The graceful-exit problem

There’s an old physics joke about the stages of the reception of a new idea: first it’s considered to be wrong, then it’s considered to be trivial, before finally people are claiming that it was their idea first. Some of our more colorful colleagues have even mastered the art of claiming all three at once!

The question of whether or not we should expeditiously withdraw from Iraq seems to be working through the stages of this joke. Hilzoy at Obsidian Wings points to an especially amusing example. Joe Biden (who, I think people on all sides can agree, is a craven opportunist if ever there was one) writes an editorial calling for a timetable for withdrawal. Right-wing hacks in the blogosphere and elsewhere jump all over the poor Senator, questioning his manhood and patriotism. Meanwhile, the White House congratulates Biden for coming up with a plan that was remarkably similar to their own. A slight communication problem for the ordinarily tightly-run noise machine.

The obvious next step: a joint Nobel Peace Prize for George W. Bush, Abu Musab al-Zarqawi, and Saddam Hussein.

7 Comments

7 thoughts on “The graceful-exit problem”

  1. In all the noise about a “time-table” for withdrawal from Iraq, I have always wondered, why no one was suggesting the Bush administration publish a “goal-table” for withdrawal. I mean that the administration should simply say, “We will begin the process of withdrawal in a region when the civilian police force has more than X number of members, the military has X members, there are fewer than X people killed by attacks monthly, the local government is democratically elected, etc.”

    With clear conditions for withdrawal, every terrorist act or disruption is quite clearly delaying, not accelerating with withdrawal of troops that everyone wants. This seems like the perfect way to drastically reduce support for insurgents and others who are opposing Iraq’s progress toward stability.

  2. I think the challenge with a graceful exit here, is too many people have “inflated” concepts of the value of their respective positions 🙂

  3. Kevin, MarkS' meanie brother

    …not to mention the war profiteering that seems to be flowing back into Republican coffers.

  4. Dear Sean,

    The quotation you refer to may be:

    ‘(1). The idea is nonsense.
    (2). Somebody thought of it before you did.
    (3). We believed it all the time.’

    -Professor R.A. Lyttleton (quoted by Sir Fred Hoyle in ‘Home is Where the Wind Blows’ Oxford University Press, 1997, p154).

  5. Another example:

    “If you have got anything new, in substance or in method, and want to propagate it rapidly, you need not expect anything but hindrance from the old practitioner – even though he sat at the feet of Faraday… beetles could do that… he is very disinclined to disturb his ancient prejudices. But only give him plenty of rope, and when the new views have become fashionably current, he may find it worth his while to adopt them, though, perhaps, in a somewhat sneaking manner, not unmixed with bluster, and make believe he knew all about it when he was a little boy!” – Oliver Heaviside, “Electromagnetic Theory Vol. 1″, p337, 1893.

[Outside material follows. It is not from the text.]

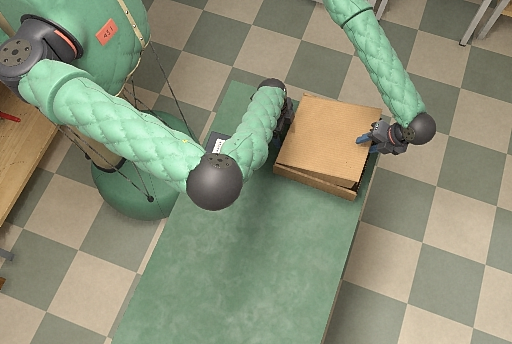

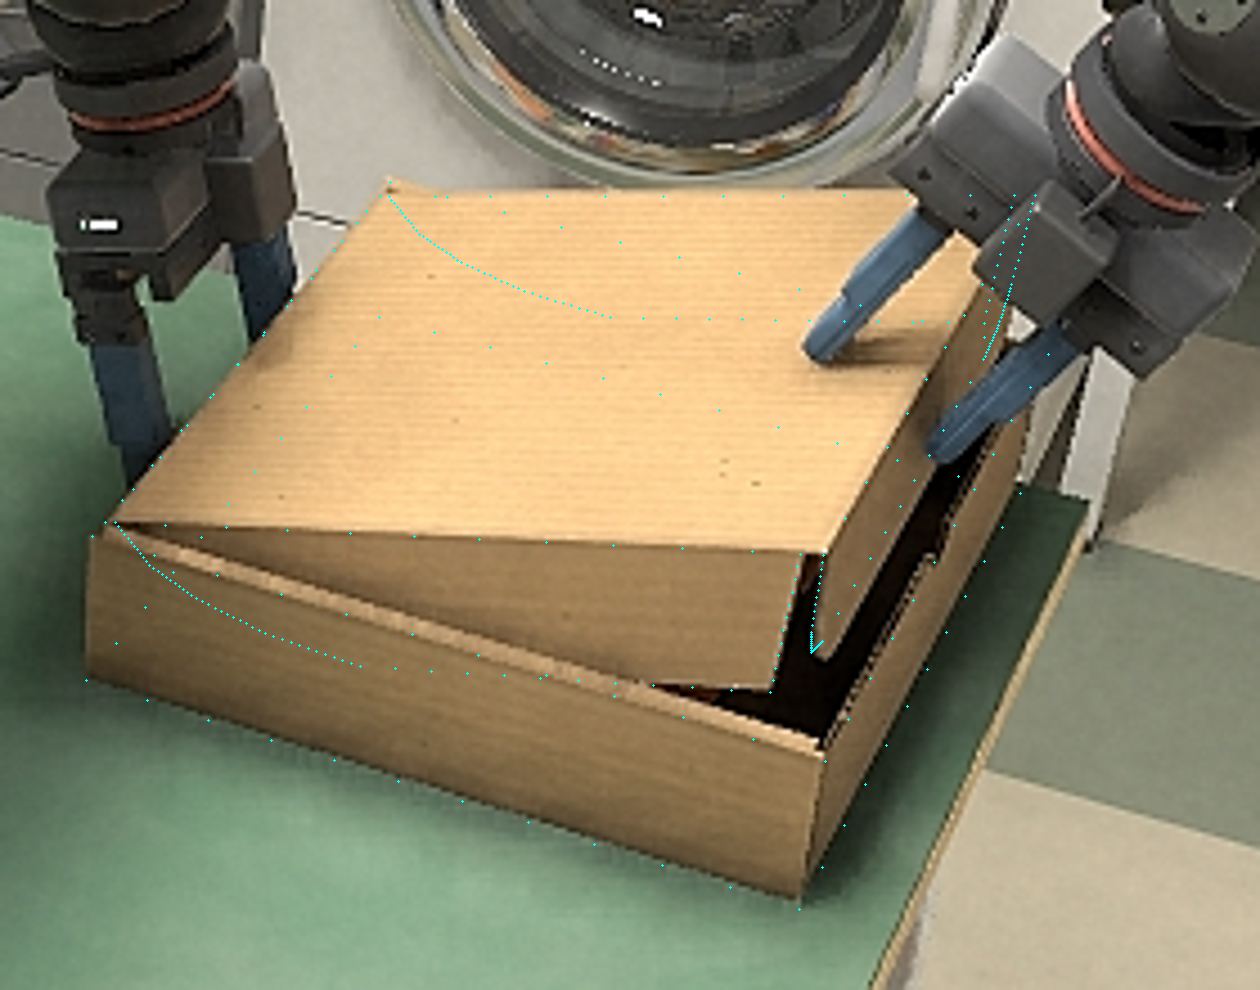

    Heaviside of course screwed up by leaving school at 13 and learning maths himself, then writing Maxwell’s 20 long winded differential equations in 4 vector operator equations. Notice that they are still called “Maxwell’s equations” despite never being written by Maxwell! Heaviside never got proper credit for anything, because he did not have a PhD (in fact he never went to university). People prefer to delude themselves that Maxwell did everything. Maxwell fiddled sound theory in Part 3 of his paper, “On Physical Lines of Force” (January 1862), getting the right answer (light speed) from wrong working. His elasticity theory is wrong and the predicted speed is really c/2^(1/2). Maxwell quietly corrected the error in a new paper in 1865, getting the same answer, but without the flawed theory. A.F. Chalmers’ article, ‘Maxwell and the Displacement Current’ (Physics Education, vol. 10, 1975, pp. 45-9): “the change was not explicitly acknowledged by Maxwell”. All Maxwell did was to play with equations because Weber had already shown empirically in 1856 that the root of the ratio of electric to magnetic force constants was the speed of light. Maxwell just had to fit a wave equation to this and Faraday’s law, using Faraday’s own theory of 1846, “Thoughts on Ray Vibrations”, and Maxwell had complete flexibility to choose any equation for “displacement current” he liked to get the right answer, but still he screwed it up and took THREE YEARS to correct it. But still he is worshipped, despite the problems his aether caused physics and despite the conflicts with his wave theory of light and the observations that led to quantum theory and the Bohr atom, which ignore Maxwell’s wave theory.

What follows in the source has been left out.